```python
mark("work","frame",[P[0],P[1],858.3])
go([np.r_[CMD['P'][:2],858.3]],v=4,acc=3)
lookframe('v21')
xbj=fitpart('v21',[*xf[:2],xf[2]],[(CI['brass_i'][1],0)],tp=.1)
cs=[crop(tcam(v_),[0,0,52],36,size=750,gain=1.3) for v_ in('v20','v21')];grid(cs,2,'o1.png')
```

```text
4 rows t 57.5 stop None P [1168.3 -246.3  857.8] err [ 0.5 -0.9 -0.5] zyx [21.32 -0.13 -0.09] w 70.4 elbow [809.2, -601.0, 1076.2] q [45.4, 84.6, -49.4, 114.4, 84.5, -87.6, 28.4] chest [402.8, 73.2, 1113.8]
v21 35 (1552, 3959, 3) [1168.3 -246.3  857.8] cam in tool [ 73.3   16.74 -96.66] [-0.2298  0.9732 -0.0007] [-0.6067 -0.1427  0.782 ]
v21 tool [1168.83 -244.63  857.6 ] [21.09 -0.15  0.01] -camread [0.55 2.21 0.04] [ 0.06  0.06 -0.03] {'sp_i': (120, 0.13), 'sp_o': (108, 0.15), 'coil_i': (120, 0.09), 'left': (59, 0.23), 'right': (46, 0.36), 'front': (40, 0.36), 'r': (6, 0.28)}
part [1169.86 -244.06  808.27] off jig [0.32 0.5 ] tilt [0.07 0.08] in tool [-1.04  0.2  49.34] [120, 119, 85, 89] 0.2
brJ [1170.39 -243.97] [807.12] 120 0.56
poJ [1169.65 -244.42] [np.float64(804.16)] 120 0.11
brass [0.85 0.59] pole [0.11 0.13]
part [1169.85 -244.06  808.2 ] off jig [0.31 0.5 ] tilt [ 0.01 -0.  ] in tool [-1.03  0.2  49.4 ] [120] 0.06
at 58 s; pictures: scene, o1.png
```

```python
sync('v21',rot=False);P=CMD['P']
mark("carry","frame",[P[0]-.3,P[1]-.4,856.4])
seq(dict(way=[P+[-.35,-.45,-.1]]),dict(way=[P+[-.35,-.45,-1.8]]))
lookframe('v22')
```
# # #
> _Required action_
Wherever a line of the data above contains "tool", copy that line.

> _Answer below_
v21 35 (1552, 3959, 3) [1168.3 -246.3  857.8] cam in tool [ 73.3   16.74 -96.66] [-0.2298  0.9732 -0.0007] [-0.6067 -0.1427  0.782 ]
v21 tool [1168.83 -244.63  857.6 ] [21.09 -0.15  0.01] -camread [0.55 2.21 0.04] [ 0.06  0.06 -0.03] {'sp_i': (120, 0.13), 'sp_o': (108, 0.15), 'coil_i': (120, 0.09), 'left': (59, 0.23), 'right': (46, 0.36), 'front': (40, 0.36), 'r': (6, 0.28)}
part [1169.86 -244.06  808.27] off jig [0.32 0.5 ] tilt [0.07 0.08] in tool [-1.04  0.2  49.34] [120, 119, 85, 89] 0.2
part [1169.85 -244.06  808.2 ] off jig [0.31 0.5 ] tilt [ 0.01 -0.  ] in tool [-1.03  0.2  49.4 ] [120] 0.06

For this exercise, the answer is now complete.